Photographs and video footage published by WAtoday.com.au on Monday revealed the terrible conditions in the restaurant kitchen, including vast accumulations of grease, a multitude of cockroaches and a stove-top that was literally falling apart.
The name of the restaurant has not been published to preserve the anonymity of the work crew that removed the fitout, but WAtoday.com.au can reveal it had been the subject of hygiene standard complaints in January 2013 and May 2014.
The restaurant also failed a health inspection by workers from a northern suburbs council less than seven months before it closed its doors, in part because of the presence of cockroaches
Could this level of great build-up and filth have happened in the space of five monts?
"The city undertook an inspection…and the restaurant owners were presented with a written requirement to undertake significant cleaning and arrange pest control for cockroaches," the council's CEO said in a statement.

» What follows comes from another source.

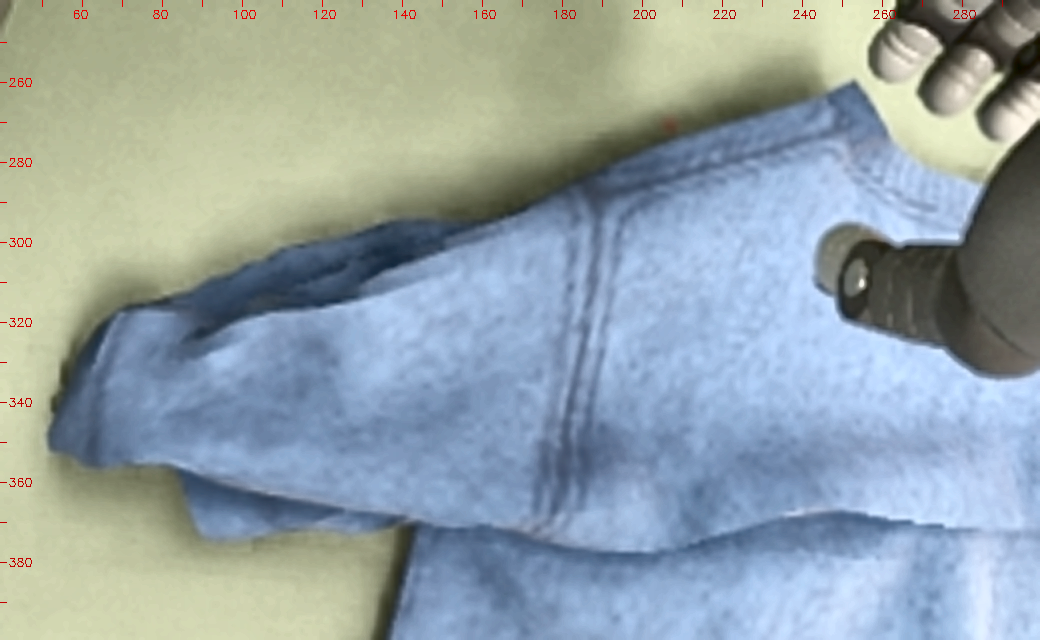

"The city undertook another inspection approximately seven days later and was satisfied with measures the owners took to address issues raised in the initial inspection."

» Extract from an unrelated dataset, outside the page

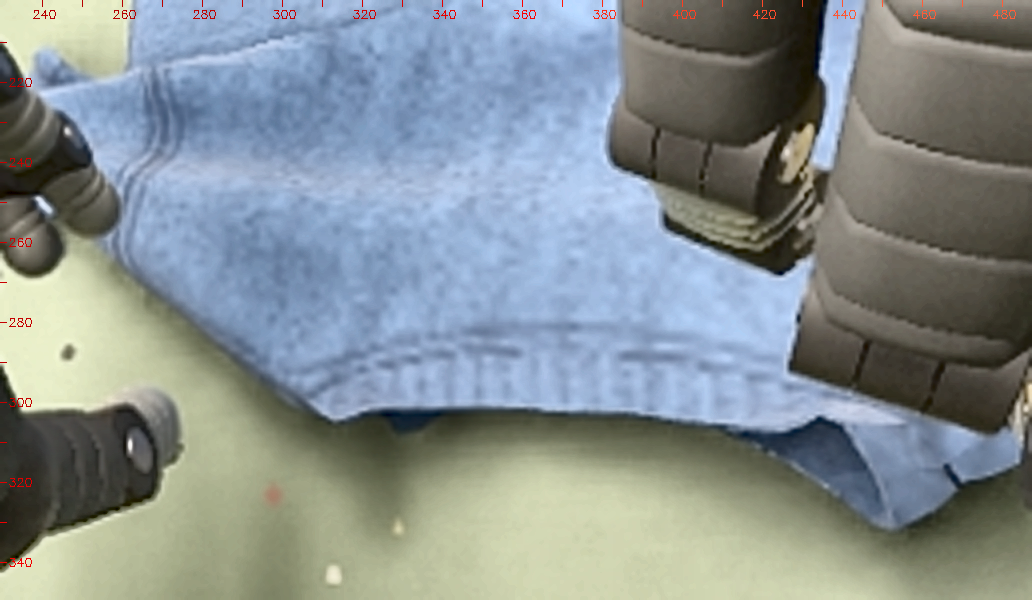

It is understood council inspectors returned to view the kitchen several times in the two months that followed those inspections but had not been back in the five months that preceded the restaurant closing.
According to the cleanout crew, the restaurant shut its doors of the owner's volition just 48 hours before they found it in putrid shape – a state the council admitted would have seen the venue closed down and owners prosecuted, had it been aware of the dire conditions.
Ironically, the restaurant’s toilet was found to be almost clean enough to eat off.
"If a restaurant was presented in a state exhibited in the photos contained in this story, the owners would expect at a minimum an 'improvement notice' for a kitchen in such an unclean state, coupled with an infringement of up to $1,000 per offence," the council CEO said.
"Without doubt, the amount of pest activity contained in the video would result in a 'prohibition order' to shut the kitchen, and the commencement of prosecution."
While information provided by the council would seem to indicate the restaurant's descent into an unhygienic state happened in the five months before closure, a member of the work crew said that timeline made no sense.
"There is no way what we saw happened in five months. The mess in there was from years of neglect," the worker said.
On top of the health concerns, the worker said the eatery was a fire disaster waiting to happen.
"When we cleared out the drip try from the ventilation we ended up with two five-gallon drums of what was basically fat," the worker said.
"Had there been a fire, it would have taken hold really quickly. You wouldn't have got out of there.
"The food preparation area looked like the dungeon setting from the movie Saw. I still can't fully describe the smell of the place.
"The crew that I was working with said this was one of the worst they had seen. That's one of the worst.
"There are more out there and they are worse. That's frightening."